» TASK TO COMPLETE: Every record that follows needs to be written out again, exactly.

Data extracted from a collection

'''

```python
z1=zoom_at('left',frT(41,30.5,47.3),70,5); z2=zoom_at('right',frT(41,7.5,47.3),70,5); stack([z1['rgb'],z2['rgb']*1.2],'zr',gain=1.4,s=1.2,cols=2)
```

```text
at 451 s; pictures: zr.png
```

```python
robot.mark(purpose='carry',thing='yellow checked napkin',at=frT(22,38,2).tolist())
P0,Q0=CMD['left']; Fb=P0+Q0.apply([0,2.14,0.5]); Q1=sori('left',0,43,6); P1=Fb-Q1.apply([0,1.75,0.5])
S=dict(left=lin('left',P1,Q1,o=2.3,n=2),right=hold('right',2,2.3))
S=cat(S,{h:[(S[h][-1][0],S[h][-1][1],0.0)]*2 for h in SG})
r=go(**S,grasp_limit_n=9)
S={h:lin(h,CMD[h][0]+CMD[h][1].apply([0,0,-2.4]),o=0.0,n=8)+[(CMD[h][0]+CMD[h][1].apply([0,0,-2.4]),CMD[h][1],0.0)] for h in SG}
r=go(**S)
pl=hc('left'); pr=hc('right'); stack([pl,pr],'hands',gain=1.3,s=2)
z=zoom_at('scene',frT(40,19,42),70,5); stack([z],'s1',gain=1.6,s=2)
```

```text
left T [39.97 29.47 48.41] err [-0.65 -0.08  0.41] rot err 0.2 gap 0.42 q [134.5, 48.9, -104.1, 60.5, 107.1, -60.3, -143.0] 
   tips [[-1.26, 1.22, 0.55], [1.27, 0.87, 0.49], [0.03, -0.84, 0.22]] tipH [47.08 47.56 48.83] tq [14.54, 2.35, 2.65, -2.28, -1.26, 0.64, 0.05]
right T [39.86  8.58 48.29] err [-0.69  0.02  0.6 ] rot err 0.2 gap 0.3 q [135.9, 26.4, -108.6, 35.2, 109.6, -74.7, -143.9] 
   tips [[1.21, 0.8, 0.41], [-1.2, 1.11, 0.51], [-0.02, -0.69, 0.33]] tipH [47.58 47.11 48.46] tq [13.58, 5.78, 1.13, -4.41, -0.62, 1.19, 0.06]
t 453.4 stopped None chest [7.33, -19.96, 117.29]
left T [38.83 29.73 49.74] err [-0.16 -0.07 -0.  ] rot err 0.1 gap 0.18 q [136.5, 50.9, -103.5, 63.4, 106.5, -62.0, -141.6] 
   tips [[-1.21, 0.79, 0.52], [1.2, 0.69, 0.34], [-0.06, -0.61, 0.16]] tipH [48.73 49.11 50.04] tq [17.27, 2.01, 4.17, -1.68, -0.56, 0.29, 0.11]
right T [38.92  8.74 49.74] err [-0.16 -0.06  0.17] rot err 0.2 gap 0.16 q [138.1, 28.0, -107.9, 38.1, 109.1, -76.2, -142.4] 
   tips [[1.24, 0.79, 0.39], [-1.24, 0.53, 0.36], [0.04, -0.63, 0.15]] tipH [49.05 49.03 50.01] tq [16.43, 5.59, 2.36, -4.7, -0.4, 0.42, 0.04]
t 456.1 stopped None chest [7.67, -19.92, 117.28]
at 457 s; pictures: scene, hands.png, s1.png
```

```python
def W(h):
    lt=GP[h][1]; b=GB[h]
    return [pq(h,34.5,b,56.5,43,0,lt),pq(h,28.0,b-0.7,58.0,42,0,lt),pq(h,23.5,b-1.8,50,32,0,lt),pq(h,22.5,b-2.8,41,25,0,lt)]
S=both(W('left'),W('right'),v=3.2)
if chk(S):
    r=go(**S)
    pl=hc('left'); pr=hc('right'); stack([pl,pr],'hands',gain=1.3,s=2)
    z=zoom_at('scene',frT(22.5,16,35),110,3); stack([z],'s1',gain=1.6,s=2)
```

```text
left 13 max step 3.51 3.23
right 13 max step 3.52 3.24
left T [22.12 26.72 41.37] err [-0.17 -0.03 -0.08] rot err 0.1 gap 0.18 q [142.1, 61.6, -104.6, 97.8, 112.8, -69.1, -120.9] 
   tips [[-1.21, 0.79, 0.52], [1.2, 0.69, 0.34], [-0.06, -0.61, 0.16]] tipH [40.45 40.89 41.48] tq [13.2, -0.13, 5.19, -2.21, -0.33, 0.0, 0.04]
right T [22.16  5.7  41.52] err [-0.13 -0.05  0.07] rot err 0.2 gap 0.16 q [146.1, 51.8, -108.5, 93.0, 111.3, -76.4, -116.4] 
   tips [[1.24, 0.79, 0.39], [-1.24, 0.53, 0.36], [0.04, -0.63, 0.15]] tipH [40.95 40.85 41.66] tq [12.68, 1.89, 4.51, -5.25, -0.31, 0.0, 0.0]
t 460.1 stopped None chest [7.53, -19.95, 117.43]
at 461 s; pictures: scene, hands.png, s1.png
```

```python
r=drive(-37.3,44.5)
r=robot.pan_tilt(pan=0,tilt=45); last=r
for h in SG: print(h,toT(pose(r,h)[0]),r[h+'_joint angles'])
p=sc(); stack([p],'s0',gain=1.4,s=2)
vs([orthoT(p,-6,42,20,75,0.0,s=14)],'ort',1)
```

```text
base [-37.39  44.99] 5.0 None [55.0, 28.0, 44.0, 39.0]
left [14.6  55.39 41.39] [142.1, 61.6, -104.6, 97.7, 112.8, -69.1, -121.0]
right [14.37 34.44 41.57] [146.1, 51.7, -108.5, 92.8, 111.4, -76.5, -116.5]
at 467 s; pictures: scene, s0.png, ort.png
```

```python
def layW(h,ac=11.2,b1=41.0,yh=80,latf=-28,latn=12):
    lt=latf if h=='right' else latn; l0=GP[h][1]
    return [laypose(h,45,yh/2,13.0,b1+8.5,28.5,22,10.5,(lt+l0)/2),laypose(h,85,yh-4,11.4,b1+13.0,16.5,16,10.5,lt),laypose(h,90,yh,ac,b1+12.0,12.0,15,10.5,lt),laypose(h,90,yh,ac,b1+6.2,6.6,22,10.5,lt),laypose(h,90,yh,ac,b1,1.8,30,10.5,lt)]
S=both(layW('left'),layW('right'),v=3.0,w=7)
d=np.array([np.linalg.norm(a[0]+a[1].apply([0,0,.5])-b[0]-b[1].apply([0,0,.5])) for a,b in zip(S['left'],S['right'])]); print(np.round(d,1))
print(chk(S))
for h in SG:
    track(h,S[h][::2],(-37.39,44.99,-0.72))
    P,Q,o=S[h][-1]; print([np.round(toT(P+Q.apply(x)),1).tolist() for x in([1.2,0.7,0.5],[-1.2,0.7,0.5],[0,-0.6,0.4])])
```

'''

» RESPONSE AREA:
```python
z1=zoom_at('left',frT(41,30.5,47.3),70,5); z2=zoom_at('right',frT(41,7.5,47.3),70,5); stack([z1['rgb'],z2['rgb']*1.2],'zr',gain=1.4,s=1.2,cols=2)
```

```text
at 451 s; pictures: zr.png
```

```python
robot.mark(purpose='carry',thing='yellow checked napkin',at=frT(22,38,2).tolist())
P0,Q0=CMD['left']; Fb=P0+Q0.apply([0,2.14,0.5]); Q1=sori('left',0,43,6); P1=Fb-Q1.apply([0,1.75,0.5])
S=dict(left=lin('left',P1,Q1,o=2.3,n=2),right=hold('right',2,2.3))
S=cat(S,{h:[(S[h][-1][0],S[h][-1][1],0.0)]*2 for h in SG})
r=go(**S,grasp_limit_n=9)
S={h:lin(h,CMD[h][0]+CMD[h][1].apply([0,0,-2.4]),o=0.0,n=8)+[(CMD[h][0]+CMD[h][1].apply([0,0,-2.4]),CMD[h][1],0.0)] for h in SG}
r=go(**S)
pl=hc('left'); pr=hc('right'); stack([pl,pr],'hands',gain=1.3,s=2)
z=zoom_at('scene',frT(40,19,42),70,5); stack([z],'s1',gain=1.6,s=2)
```

```text
left T [39.97 29.47 48.41] err [-0.65 -0.08  0.41] rot err 0.2 gap 0.42 q [134.5, 48.9, -104.1, 60.5, 107.1, -60.3, -143.0] 
   tips [[-1.26, 1.22, 0.55], [1.27, 0.87, 0.49], [0.03, -0.84, 0.22]] tipH [47.08 47.56 48.83] tq [14.54, 2.35, 2.65, -2.28, -1.26, 0.64, 0.05]
right T [39.86  8.58 48.29] err [-0.69  0.02  0.6 ] rot err 0.2 gap 0.3 q [135.9, 26.4, -108.6, 35.2, 109.6, -74.7, -143.9] 
   tips [[1.21, 0.8, 0.41], [-1.2, 1.11, 0.51], [-0.02, -0.69, 0.33]] tipH [47.58 47.11 48.46] tq [13.58, 5.78, 1.13, -4.41, -0.62, 1.19, 0.06]
t 453.4 stopped None chest [7.33, -19.96, 117.29]
left T [38.83 29.73 49.74] err [-0.16 -0.07 -0.  ] rot err 0.1 gap 0.18 q [136.5, 50.9, -103.5, 63.4, 106.5, -62.0, -141.6] 
   tips [[-1.21, 0.79, 0.52], [1.2, 0.69, 0.34], [-0.06, -0.61, 0.16]] tipH [48.73 49.11 50.04] tq [17.27, 2.01, 4.17, -1.68, -0.56, 0.29, 0.11]
right T [38.92  8.74 49.74] err [-0.16 -0.06  0.17] rot err 0.2 gap 0.16 q [138.1, 28.0, -107.9, 38.1, 109.1, -76.2, -142.4] 
   tips [[1.24, 0.79, 0.39], [-1.24, 0.53, 0.36], [0.04, -0.63, 0.15]] tipH [49.05 49.03 50.01] tq [16.43, 5.59, 2.36, -4.7, -0.4, 0.42, 0.04]
t 456.1 stopped None chest [7.67, -19.92, 117.28]
at 457 s; pictures: scene, hands.png, s1.png
```

```python
def W(h):
    lt=GP[h][1]; b=GB[h]
    return [pq(h,34.5,b,56.5,43,0,lt),pq(h,28.0,b-0.7,58.0,42,0,lt),pq(h,23.5,b-1.8,50,32,0,lt),pq(h,22.5,b-2.8,41,25,0,lt)]
S=both(W('left'),W('right'),v=3.2)
if chk(S):
    r=go(**S)
    pl=hc('left'); pr=hc('right'); stack([pl,pr],'hands',gain=1.3,s=2)
    z=zoom_at('scene',frT(22.5,16,35),110,3); stack([z],'s1',gain=1.6,s=2)
```

```text
left 13 max step 3.51 3.23
right 13 max step 3.52 3.24
left T [22.12 26.72 41.37] err [-0.17 -0.03 -0.08] rot err 0.1 gap 0.18 q [142.1, 61.6, -104.6, 97.8, 112.8, -69.1, -120.9] 
   tips [[-1.21, 0.79, 0.52], [1.2, 0.69, 0.34], [-0.06, -0.61, 0.16]] tipH [40.45 40.89 41.48] tq [13.2, -0.13, 5.19, -2.21, -0.33, 0.0, 0.04]
right T [22.16  5.7  41.52] err [-0.13 -0.05  0.07] rot err 0.2 gap 0.16 q [146.1, 51.8, -108.5, 93.0, 111.3, -76.4, -116.4] 
   tips [[1.24, 0.79, 0.39], [-1.24, 0.53, 0.36], [0.04, -0.63, 0.15]] tipH [40.95 40.85 41.66] tq [12.68, 1.89, 4.51, -5.25, -0.31, 0.0, 0.0]
t 460.1 stopped None chest [7.53, -19.95, 117.43]
at 461 s; pictures: scene, hands.png, s1.png
```

```python
r=drive(-37.3,44.5)
r=robot.pan_tilt(pan=0,tilt=45); last=r
for h in SG: print(h,toT(pose(r,h)[0]),r[h+'_joint angles'])
p=sc(); stack([p],'s0',gain=1.4,s=2)
vs([orthoT(p,-6,42,20,75,0.0,s=14)],'ort',1)
```

```text
base [-37.39  44.99] 5.0 None [55.0, 28.0, 44.0, 39.0]
left [14.6  55.39 41.39] [142.1, 61.6, -104.6, 97.7, 112.8, -69.1, -121.0]
right [14.37 34.44 41.57] [146.1, 51.7, -108.5, 92.8, 111.4, -76.5, -116.5]
at 467 s; pictures: scene, s0.png, ort.png
```

```python
def layW(h,ac=11.2,b1=41.0,yh=80,latf=-28,latn=12):
    lt=latf if h=='right' else latn; l0=GP[h][1]
    return [laypose(h,45,yh/2,13.0,b1+8.5,28.5,22,10.5,(lt+l0)/2),laypose(h,85,yh-4,11.4,b1+13.0,16.5,16,10.5,lt),laypose(h,90,yh,ac,b1+12.0,12.0,15,10.5,lt),laypose(h,90,yh,ac,b1+6.2,6.6,22,10.5,lt),laypose(h,90,yh,ac,b1,1.8,30,10.5,lt)]
S=both(layW('left'),layW('right'),v=3.0,w=7)
d=np.array([np.linalg.norm(a[0]+a[1].apply([0,0,.5])-b[0]-b[1].apply([0,0,.5])) for a,b in zip(S['left'],S['right'])]); print(np.round(d,1))
print(chk(S))
for h in SG:
    track(h,S[h][::2],(-37.39,44.99,-0.72))
    P,Q,o=S[h][-1]; print([np.round(toT(P+Q.apply(x)),1).tolist() for x in([1.2,0.7,0.5],[-1.2,0.7,0.5],[0,-0.6,0.4])])
```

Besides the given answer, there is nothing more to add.